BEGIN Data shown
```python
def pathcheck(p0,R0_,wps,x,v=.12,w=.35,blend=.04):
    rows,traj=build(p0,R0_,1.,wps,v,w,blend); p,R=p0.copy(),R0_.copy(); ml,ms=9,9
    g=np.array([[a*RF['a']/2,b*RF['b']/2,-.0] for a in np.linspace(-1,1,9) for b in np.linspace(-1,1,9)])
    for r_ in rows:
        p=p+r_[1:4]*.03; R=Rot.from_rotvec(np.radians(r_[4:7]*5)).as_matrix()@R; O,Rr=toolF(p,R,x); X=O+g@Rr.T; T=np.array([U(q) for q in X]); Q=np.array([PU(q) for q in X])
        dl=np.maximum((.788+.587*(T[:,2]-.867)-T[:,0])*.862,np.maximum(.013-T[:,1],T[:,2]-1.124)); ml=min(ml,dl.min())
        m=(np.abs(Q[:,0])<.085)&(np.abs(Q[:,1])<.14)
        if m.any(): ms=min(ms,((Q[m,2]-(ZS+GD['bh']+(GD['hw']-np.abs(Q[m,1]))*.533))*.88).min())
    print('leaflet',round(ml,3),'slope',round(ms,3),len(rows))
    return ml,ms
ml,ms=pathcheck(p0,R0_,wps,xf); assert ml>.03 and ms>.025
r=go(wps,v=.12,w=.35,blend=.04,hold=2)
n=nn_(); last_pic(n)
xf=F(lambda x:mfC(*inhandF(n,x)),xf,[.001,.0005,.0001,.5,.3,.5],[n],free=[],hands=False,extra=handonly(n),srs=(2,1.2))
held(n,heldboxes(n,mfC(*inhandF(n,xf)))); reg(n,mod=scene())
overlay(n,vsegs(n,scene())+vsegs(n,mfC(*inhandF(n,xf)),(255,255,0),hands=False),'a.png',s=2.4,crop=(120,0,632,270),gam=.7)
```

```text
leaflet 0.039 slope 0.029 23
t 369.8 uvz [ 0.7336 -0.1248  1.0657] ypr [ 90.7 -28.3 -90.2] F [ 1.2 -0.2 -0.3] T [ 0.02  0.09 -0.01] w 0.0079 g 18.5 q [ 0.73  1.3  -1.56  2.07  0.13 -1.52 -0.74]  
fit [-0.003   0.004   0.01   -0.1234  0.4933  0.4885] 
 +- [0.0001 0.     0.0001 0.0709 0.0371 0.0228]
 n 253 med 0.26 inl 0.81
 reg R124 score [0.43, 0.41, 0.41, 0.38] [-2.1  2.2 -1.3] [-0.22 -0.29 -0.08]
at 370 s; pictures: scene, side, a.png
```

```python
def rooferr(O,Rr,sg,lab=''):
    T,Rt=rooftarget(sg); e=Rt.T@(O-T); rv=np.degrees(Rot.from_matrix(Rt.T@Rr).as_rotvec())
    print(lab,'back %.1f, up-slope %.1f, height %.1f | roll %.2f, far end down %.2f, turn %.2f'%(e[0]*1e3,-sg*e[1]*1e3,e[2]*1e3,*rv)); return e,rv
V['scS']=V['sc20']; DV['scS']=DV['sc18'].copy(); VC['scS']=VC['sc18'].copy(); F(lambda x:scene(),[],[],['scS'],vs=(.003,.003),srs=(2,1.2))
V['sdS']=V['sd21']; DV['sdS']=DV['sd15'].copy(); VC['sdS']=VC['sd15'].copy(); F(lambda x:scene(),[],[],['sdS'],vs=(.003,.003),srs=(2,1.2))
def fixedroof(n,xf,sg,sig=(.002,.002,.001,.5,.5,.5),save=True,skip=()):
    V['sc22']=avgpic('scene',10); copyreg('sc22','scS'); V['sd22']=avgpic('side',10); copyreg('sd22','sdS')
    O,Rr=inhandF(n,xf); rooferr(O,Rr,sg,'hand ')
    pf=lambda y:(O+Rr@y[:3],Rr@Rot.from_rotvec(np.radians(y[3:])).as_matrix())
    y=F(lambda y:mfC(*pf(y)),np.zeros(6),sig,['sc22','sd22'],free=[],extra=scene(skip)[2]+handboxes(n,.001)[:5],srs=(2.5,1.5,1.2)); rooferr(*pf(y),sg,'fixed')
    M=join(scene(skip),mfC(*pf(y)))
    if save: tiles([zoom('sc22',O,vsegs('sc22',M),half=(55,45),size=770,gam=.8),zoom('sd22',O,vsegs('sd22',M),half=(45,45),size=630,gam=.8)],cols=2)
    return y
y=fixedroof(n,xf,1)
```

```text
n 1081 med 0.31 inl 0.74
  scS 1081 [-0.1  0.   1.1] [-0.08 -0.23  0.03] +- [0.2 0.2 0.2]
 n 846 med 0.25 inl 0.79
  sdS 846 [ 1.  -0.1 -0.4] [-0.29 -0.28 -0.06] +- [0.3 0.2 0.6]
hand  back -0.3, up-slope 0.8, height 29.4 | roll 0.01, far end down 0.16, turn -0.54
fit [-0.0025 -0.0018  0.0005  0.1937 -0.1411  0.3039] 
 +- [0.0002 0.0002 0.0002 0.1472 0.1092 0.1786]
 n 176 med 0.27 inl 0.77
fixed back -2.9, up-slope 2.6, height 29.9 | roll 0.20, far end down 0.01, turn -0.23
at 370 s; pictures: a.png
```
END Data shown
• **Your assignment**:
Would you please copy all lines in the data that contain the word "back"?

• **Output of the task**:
    print(lab,'back %.1f, up-slope %.1f, height %.1f | roll %.2f, far end down %.2f, turn %.2f'%(e[0]*1e3,-sg*e[1]*1e3,e[2]*1e3,*rv)); return e,rv
hand  back -0.3, up-slope 0.8, height 29.4 | roll 0.01, far end down 0.16, turn -0.54
fixed back -2.9, up-slope 2.6, height 29.9 | roll 0.20, far end down 0.01, turn -0.23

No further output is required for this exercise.